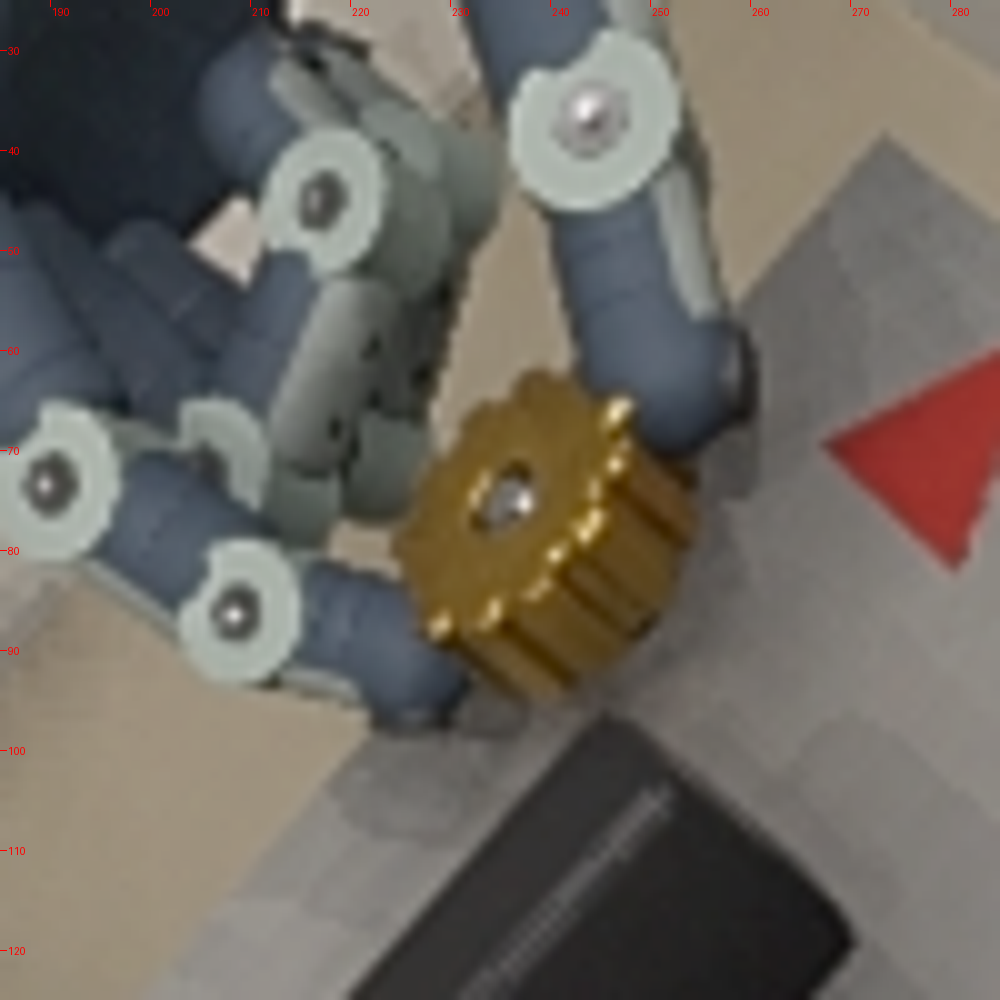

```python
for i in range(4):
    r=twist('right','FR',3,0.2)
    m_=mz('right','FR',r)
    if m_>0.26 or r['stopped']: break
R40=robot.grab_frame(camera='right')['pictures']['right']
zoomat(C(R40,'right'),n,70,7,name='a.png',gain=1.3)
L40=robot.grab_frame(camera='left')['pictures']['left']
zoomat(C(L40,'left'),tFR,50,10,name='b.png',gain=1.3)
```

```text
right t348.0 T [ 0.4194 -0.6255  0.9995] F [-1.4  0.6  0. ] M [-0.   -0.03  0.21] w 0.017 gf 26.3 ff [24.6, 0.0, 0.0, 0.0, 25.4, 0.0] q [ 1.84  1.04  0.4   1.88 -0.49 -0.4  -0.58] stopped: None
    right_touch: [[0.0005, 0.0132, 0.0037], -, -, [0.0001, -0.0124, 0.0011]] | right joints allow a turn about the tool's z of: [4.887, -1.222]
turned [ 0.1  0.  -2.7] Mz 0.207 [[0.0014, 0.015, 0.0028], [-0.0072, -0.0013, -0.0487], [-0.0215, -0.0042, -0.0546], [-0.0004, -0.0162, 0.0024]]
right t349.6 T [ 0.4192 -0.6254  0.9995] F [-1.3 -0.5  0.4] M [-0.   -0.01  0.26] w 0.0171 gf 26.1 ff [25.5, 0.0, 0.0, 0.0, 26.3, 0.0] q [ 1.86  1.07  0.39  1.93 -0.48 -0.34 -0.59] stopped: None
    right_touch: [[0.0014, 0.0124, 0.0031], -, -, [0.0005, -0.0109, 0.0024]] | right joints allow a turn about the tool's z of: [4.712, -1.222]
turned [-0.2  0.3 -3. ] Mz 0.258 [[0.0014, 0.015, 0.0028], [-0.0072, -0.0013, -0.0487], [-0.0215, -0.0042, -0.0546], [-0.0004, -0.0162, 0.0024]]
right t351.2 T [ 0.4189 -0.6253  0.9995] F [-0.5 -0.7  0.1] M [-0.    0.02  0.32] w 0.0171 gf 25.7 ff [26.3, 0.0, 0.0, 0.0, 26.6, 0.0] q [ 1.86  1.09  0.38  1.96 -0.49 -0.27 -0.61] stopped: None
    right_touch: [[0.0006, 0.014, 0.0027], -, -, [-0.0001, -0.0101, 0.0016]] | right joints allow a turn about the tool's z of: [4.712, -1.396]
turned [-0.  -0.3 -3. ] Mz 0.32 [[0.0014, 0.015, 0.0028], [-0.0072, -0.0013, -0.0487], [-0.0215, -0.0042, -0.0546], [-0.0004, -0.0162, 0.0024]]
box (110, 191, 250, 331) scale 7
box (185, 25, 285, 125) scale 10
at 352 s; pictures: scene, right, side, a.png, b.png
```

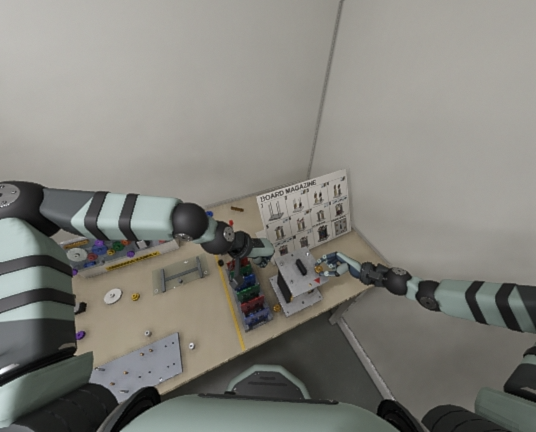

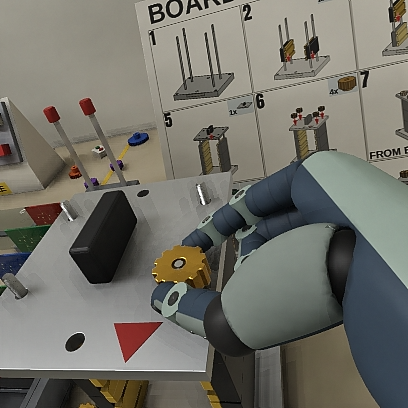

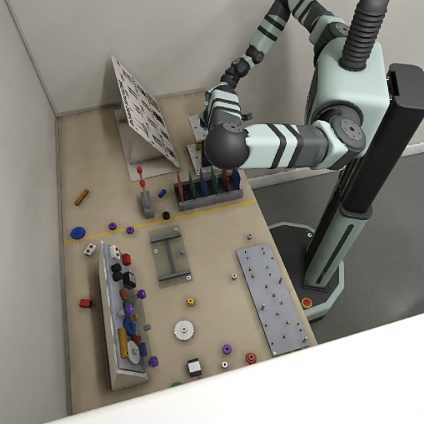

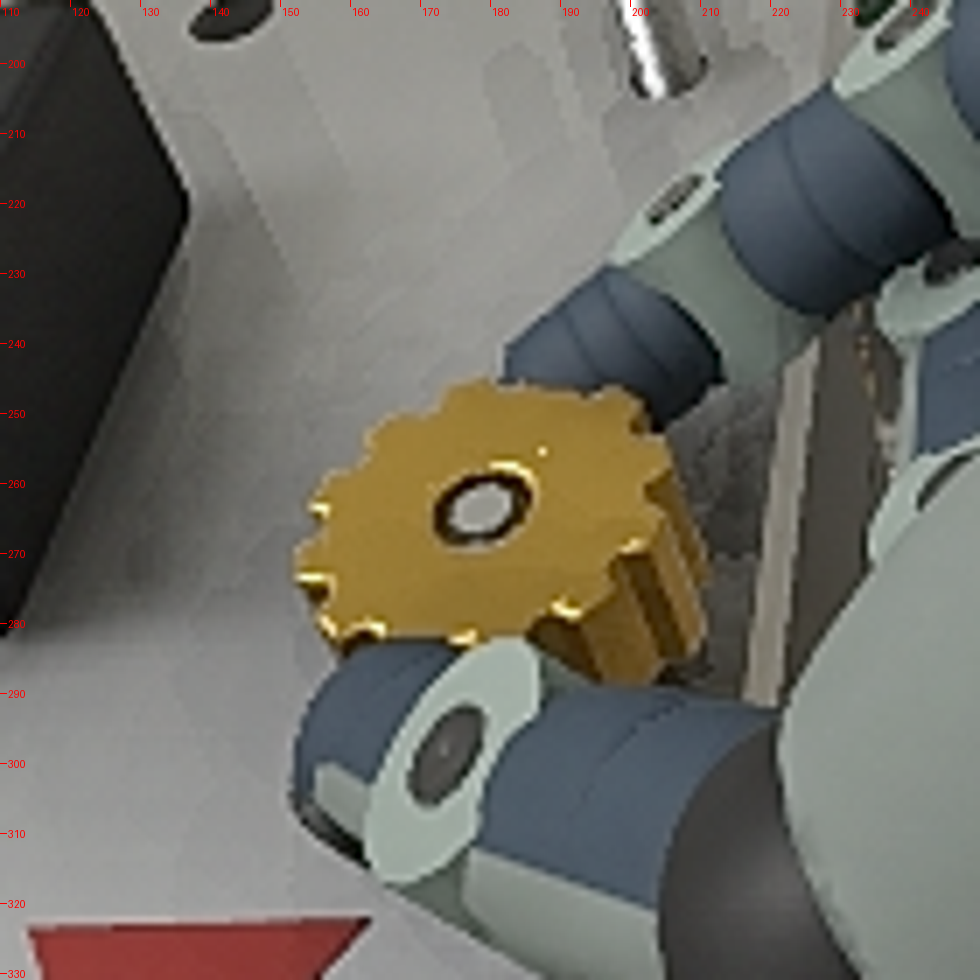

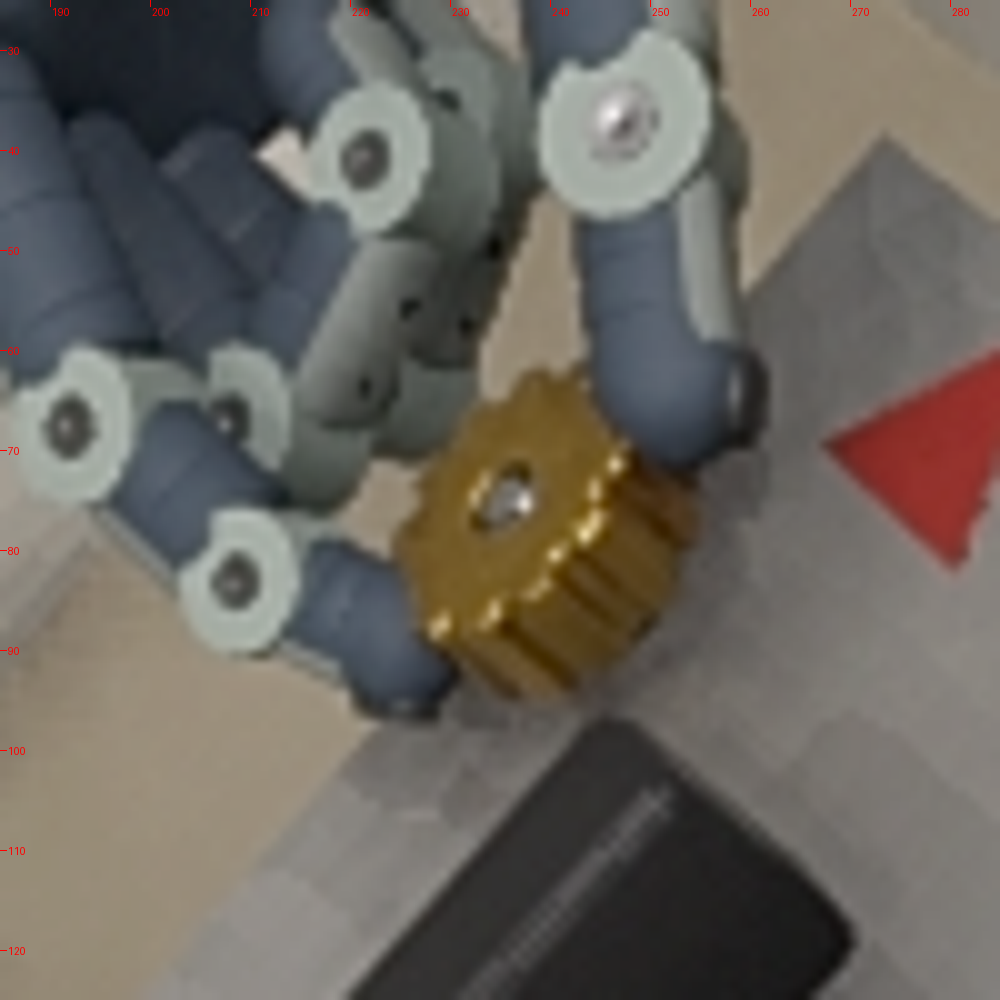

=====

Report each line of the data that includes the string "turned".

turned [ 0.1  0.  -2.7] Mz 0.207 [[0.0014, 0.015, 0.0028], [-0.0072, -0.0013, -0.0487], [-0.0215, -0.0042, -0.0546], [-0.0004, -0.0162, 0.0024]]
turned [-0.2  0.3 -3. ] Mz 0.258 [[0.0014, 0.015, 0.0028], [-0.0072, -0.0013, -0.0487], [-0.0215, -0.0042, -0.0546], [-0.0004, -0.0162, 0.0024]]
turned [-0.  -0.3 -3. ] Mz 0.32 [[0.0014, 0.015, 0.0028], [-0.0072, -0.0013, -0.0487], [-0.0215, -0.0042, -0.0546], [-0.0004, -0.0162, 0.0024]]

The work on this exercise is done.